The Series A arrived in December 2022 - $10.2 million from SignalFire, Cercano Management, and Alumni Ventures. The announcement came with a data point that Steele had been sitting on: 250% annual recurring revenue growth. The company had doubled its customer base, hit 170 million square feet of hosted assets, and maintained 100% customer retention. At a moment when the broader VC market was pulling back, Prophia was growing fast enough to raise on its own terms.
Today, the client list includes names like Related Companies (the developer behind Hudson Yards, New York's 7-million-square-foot megaproject), Rudin Management (345 Park Avenue), and Kimco Realty. These are not scrappy startups experimenting with software. These are some of the most sophisticated institutional property owners in North America.
Steele's own data surfaces a number that stops people cold: 53% of rent rolls contain material financial errors. In an asset class where a single percentage-point difference in capitalization rate can mean millions of dollars in asset value, bad data is not an inconvenience. It is a liability. Prophia's pitch is simple: clean data is not a feature. It is the foundation.

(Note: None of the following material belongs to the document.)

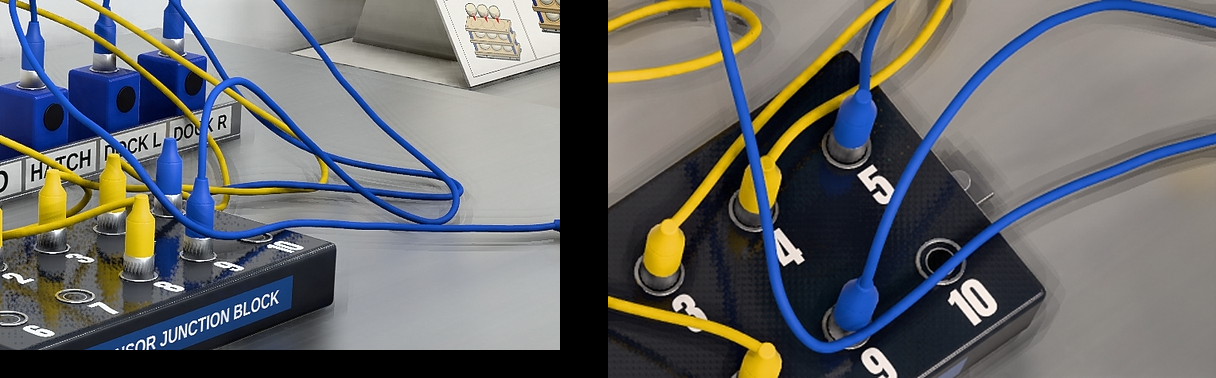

Incremental progress, compounding trust, and the long game
Steele's operating philosophy is not built for the press release. He believes in "incremental progress every day" - the compounding effect of small, reliable improvements over time. He speaks about fundraising the same way: targeted outreach, not indiscriminate pitching. Investors who question market size probably don't understand the sector. Move on; find the ones who do.

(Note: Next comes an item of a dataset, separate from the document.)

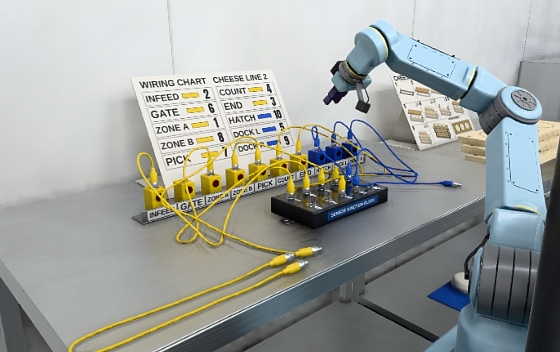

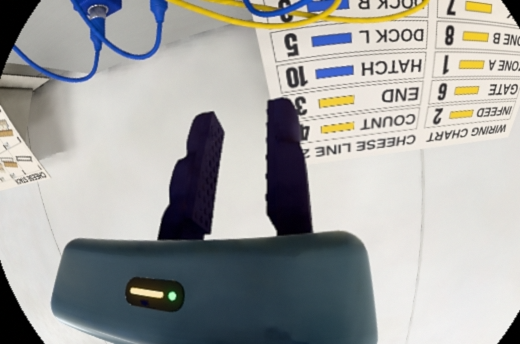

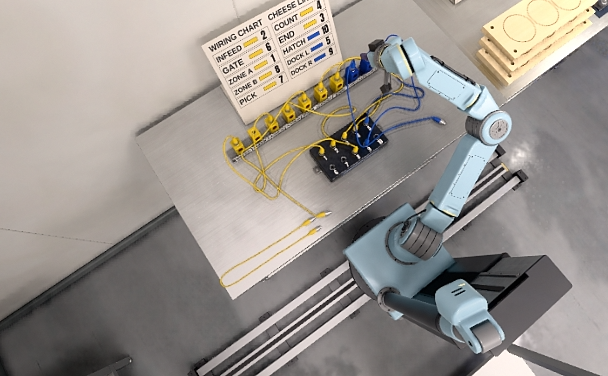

His customer advisory program is not a checkbox. It is the feedback loop through which the product evolves. He talks about customers the way some founders talk about VCs - as valuable partners whose continued engagement is the ultimate validation. The fact that Prophia has lost exactly one customer (due to an acquisition, not dissatisfaction) is not a boast. It is an operating principle made visible.
"We are in the business of trust," Steele has said. Not the lease business. Not the AI business. The trust business. Everything else - the machine learning models, the NLP pipelines, the rent roll verification tools - is infrastructure serving that one word.
His long-term vision is for Prophia to become the single system of record for trusted CRE data across the entire industry. That includes eventually monetizing anonymized market intelligence - creating a data network effect where each new asset on the platform makes the whole more valuable. Thirty years in software tends to teach you that the most durable businesses are the ones that become load-bearing infrastructure. Steele is building exactly that - brick by lease by verified data point.